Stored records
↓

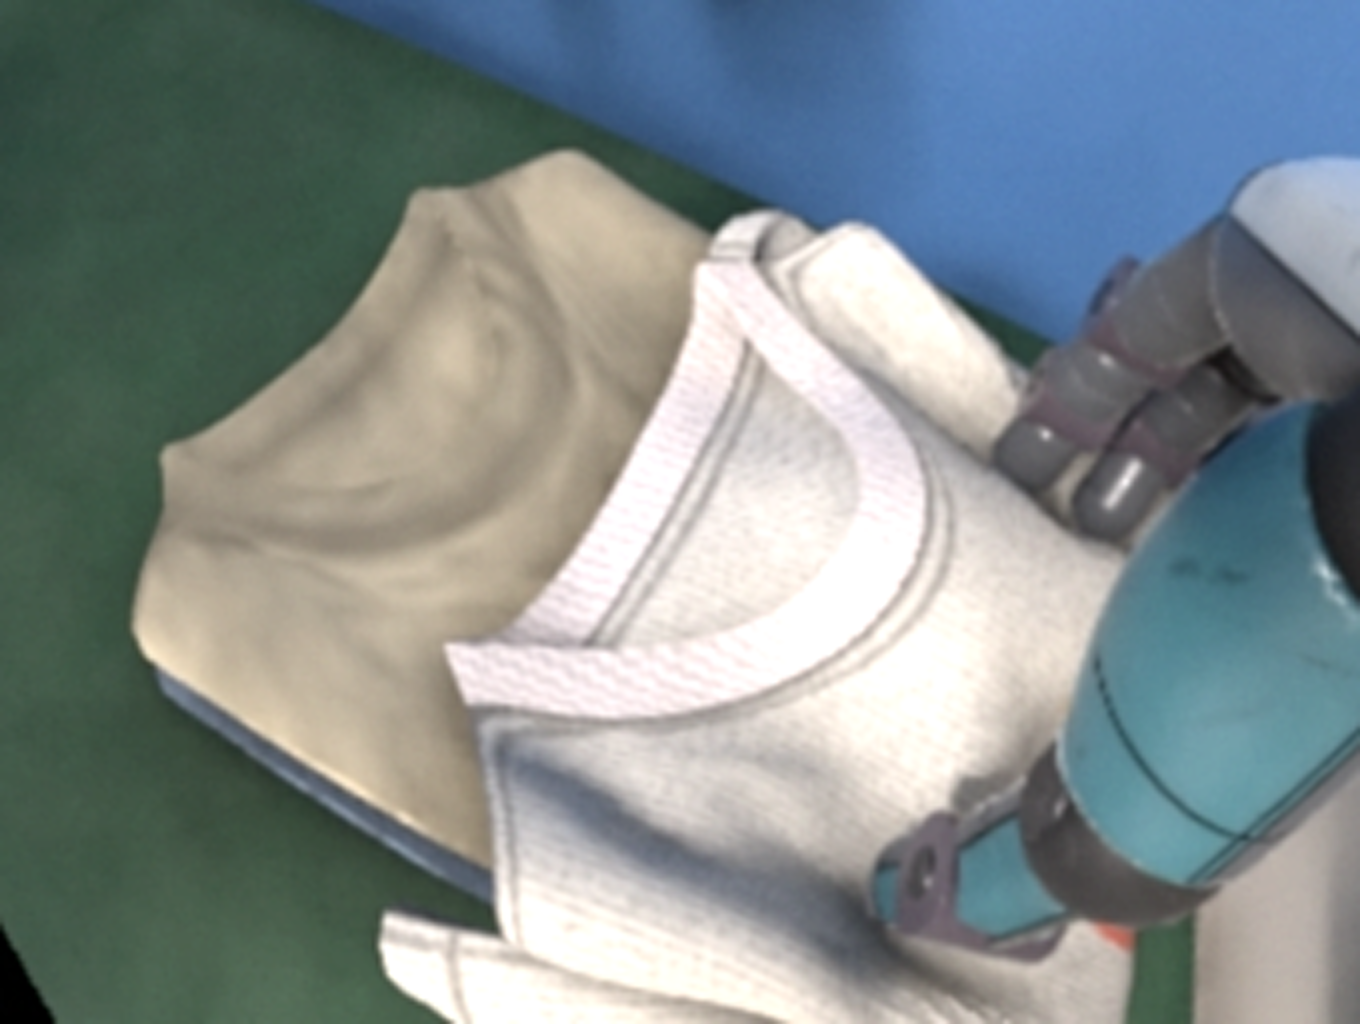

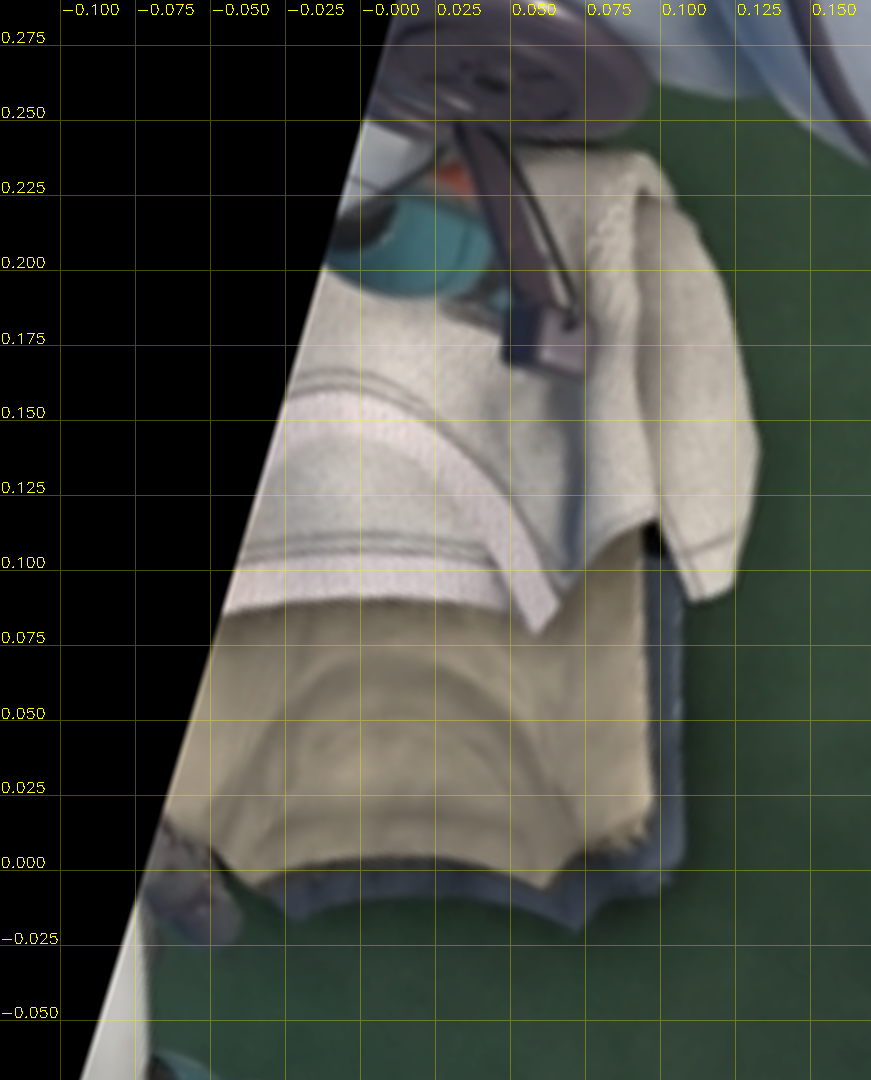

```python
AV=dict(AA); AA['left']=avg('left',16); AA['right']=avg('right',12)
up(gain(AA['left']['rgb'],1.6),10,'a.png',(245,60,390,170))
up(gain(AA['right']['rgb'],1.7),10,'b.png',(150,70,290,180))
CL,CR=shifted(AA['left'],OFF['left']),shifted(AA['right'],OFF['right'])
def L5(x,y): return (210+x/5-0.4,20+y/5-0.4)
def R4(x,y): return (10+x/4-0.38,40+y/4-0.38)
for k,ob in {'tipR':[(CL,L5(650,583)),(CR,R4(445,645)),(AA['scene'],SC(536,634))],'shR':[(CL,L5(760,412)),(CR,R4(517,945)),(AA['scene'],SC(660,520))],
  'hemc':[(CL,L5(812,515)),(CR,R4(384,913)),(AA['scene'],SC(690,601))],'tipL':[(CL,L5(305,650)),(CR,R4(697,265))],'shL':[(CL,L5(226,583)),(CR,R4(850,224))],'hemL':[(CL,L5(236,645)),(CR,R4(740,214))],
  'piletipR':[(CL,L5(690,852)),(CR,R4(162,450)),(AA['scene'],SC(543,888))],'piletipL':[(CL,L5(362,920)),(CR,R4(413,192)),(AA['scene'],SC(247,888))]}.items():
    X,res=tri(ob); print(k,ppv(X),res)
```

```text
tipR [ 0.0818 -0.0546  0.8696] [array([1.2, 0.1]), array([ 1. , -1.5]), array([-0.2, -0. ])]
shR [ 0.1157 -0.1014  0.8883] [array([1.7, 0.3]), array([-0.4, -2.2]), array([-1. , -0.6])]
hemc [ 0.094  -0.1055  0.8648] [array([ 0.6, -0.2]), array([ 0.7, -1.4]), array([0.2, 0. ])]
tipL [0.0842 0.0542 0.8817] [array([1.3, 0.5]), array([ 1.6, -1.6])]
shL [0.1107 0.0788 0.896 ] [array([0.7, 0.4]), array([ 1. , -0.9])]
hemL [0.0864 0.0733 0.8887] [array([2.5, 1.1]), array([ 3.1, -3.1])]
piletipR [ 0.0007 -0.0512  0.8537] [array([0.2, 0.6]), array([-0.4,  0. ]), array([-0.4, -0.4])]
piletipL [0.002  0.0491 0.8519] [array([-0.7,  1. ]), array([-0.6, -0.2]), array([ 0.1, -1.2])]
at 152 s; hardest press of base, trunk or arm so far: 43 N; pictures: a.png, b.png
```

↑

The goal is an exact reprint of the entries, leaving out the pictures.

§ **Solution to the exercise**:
```python
AV=dict(AA); AA['left']=avg('left',16); AA['right']=avg('right',12)
up(gain(AA['left']['rgb'],1.6),10,'a.png',(245,60,390,170))
up(gain(AA['right']['rgb'],1.7),10,'b.png',(150,70,290,180))
CL,CR=shifted(AA['left'],OFF['left']),shifted(AA['right'],OFF['right'])
def L5(x,y): return (210+x/5-0.4,20+y/5-0.4)
def R4(x,y): return (10+x/4-0.38,40+y/4-0.38)
for k,ob in {'tipR':[(CL,L5(650,583)),(CR,R4(445,645)),(AA['scene'],SC(536,634))],'shR':[(CL,L5(760,412)),(CR,R4(517,945)),(AA['scene'],SC(660,520))],
  'hemc':[(CL,L5(812,515)),(CR,R4(384,913)),(AA['scene'],SC(690,601))],'tipL':[(CL,L5(305,650)),(CR,R4(697,265))],'shL':[(CL,L5(226,583)),(CR,R4(850,224))],'hemL':[(CL,L5(236,645)),(CR,R4(740,214))],
  'piletipR':[(CL,L5(690,852)),(CR,R4(162,450)),(AA['scene'],SC(543,888))],'piletipL':[(CL,L5(362,920)),(CR,R4(413,192)),(AA['scene'],SC(247,888))]}.items():
    X,res=tri(ob); print(k,ppv(X),res)
```

```text
tipR [ 0.0818 -0.0546  0.8696] [array([1.2, 0.1]), array([ 1. , -1.5]), array([-0.2, -0. ])]
shR [ 0.1157 -0.1014  0.8883] [array([1.7, 0.3]), array([-0.4, -2.2]), array([-1. , -0.6])]
hemc [ 0.094  -0.1055  0.8648] [array([ 0.6, -0.2]), array([ 0.7, -1.4]), array([0.2, 0. ])]
tipL [0.0842 0.0542 0.8817] [array([1.3, 0.5]), array([ 1.6, -1.6])]
shL [0.1107 0.0788 0.896 ] [array([0.7, 0.4]), array([ 1. , -0.9])]
hemL [0.0864 0.0733 0.8887] [array([2.5, 1.1]), array([ 3.1, -3.1])]
piletipR [ 0.0007 -0.0512  0.8537] [array([0.2, 0.6]), array([-0.4,  0. ]), array([-0.4, -0.4])]
piletipL [0.002  0.0491 0.8519] [array([-0.7,  1. ]), array([-0.6, -0.2]), array([ 0.1, -1.2])]
at 152 s; hardest press of base, trunk or arm so far: 43 N; pictures: a.png, b.png
```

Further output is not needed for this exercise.